Stil staan bij wat en hoe we horen
Ons gehoor, en het belang ervan voor wie we zijn, voor onze sociale relaties, voor ons beroepsleven, voor ons mentaal welzijn, … daarover is erg weinig bekend bij het grote publiek. Mensen kunnen perfect zeggen welke mate van ver- of bijziendheid ze hebben, maar hebben geen idee hoe ze hun gehoor moeten inschatten. Globaal genomen wordt gehoorverlies daarom vaak onderschat.
Horen, gehoord worden, luisteren, beluisterd worden, stilte aanvoelen, … het zijn erg belangrijke aspecten van ons leven. Het komt erop aan dat we durven spreken over wat ‘goed horen’ voor ons betekent. Dat vraagt dat we letterlijk en figuurlijk durven ‘stil’ staan bij wàt we horen, hoe we horen, en hoe we ons daarbij voelen. Bewust worden van de impact van ons gehoor en gehoor-ervaring op ons sociaal leven en ons mentaal welzijn, zou al een enorme stap vooruit zijn. Denk maar aan mensen met tinnitus of oor-suizen: zij moeten noodgedwongen die vragen stellen. Het gaat immers om de innige verwevenheid tussen ons gehoor en onze kwaliteit van leven als mens.

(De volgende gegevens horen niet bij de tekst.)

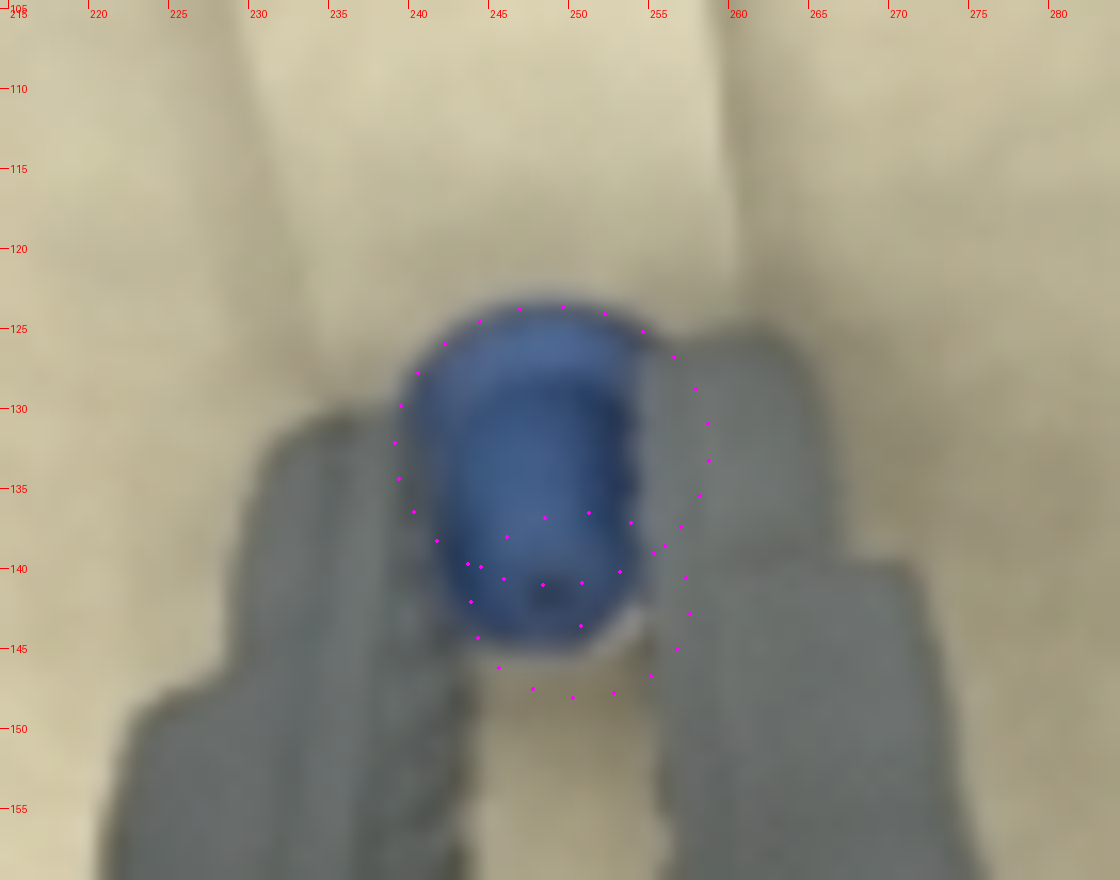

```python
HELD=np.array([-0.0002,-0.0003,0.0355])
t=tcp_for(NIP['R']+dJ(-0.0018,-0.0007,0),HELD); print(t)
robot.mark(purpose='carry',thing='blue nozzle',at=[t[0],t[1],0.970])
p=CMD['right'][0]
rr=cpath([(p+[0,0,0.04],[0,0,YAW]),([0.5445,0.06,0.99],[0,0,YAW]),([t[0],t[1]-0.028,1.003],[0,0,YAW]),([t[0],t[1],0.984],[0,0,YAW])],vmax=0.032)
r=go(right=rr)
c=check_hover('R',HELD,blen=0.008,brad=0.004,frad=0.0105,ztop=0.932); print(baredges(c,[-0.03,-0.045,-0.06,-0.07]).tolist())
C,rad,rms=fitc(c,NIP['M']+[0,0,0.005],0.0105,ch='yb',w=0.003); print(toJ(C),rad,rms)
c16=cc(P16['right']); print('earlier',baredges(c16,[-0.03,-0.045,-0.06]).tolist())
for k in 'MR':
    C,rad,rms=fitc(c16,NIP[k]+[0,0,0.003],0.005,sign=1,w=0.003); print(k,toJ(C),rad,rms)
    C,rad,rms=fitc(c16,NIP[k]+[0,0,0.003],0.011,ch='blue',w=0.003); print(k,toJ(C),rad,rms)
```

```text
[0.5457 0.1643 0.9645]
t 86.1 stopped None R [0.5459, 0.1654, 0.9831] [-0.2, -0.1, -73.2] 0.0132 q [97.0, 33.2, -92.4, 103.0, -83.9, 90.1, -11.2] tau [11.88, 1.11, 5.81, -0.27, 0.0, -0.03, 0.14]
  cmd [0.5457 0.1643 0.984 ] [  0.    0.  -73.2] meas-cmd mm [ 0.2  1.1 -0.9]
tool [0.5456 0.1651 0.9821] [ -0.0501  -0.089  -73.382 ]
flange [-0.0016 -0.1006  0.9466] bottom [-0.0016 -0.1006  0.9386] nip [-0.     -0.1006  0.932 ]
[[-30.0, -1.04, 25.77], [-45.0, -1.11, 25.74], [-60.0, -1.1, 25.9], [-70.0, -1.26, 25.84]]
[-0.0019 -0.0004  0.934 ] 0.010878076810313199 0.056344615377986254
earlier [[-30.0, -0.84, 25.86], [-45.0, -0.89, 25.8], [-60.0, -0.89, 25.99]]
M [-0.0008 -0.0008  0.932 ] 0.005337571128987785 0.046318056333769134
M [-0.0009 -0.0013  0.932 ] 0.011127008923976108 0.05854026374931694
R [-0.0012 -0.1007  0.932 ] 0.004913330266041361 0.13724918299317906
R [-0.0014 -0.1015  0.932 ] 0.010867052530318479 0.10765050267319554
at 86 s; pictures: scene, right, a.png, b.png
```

Zijn we bang geworden van stilte?
Stilstaan bij hoeveel geluid onze samenleving maakt ook. Het lijkt of we bang zijn geworden van stilte. De knalpijp van een moto of sportwagen als statussymbool. De overdaad aan decibels op een concert of in de bioscoop. De sfeermuziek op de achtergrond van een journalistieke reportage waardoor de stemmen moeilijk of niet verstaanbaar zijn. Het gaat ook om respect van de samenleving voor wie slecht hoort of overgevoelig is voor geluid. Vorige vrijdag was het Werelddovendag.
Wie slecht hoort, hoort er immers ook bij.
_________________________________________________________________
Mooie blog en inderdaad ook een noodzakelijke oproep tot meer openheid en voor een vroeger traject. Helaas zijn degelijke en echt comfortabele hulpmiddelen die zorgvragers zonder schaamte durven gebruiken, nog zeer duur. Degelijk, comfortabel en mooi zou nochtans de norm moeten zijn en niet de uitzondering. Dat geldt bij alle beperkingen waar een hulpmiddel bij vereist is. Geregeld word ik op straat of in een winkel aangesproken over mijn rollator. Door ouderen omdat ze zien dat hij veel hipper én praktischer is dan het model waar zij mee lopen. Door jongere mensen met de uitroep: “Daar zou ons moeder wél mee naar buiten durven komen…” Middelmatige kwaliteit wordt niet gebruikt en kost uiteindelijke de gemeenschap nog meer geld omdat het nog meer gezondheidsrisico’s meebrengt als het hulpmiddel uit schaamte of ongemak achterwege gelaten wordt. Dat geldt voor tandprotheses evengoed als voor rolstoelen of oplossingen bij zintuiglijke beperkingen. Voor hulpmiddelen geldt altijd dat alleen het beste goed genoeg is. Want dan wordt het tenminste gebruikt.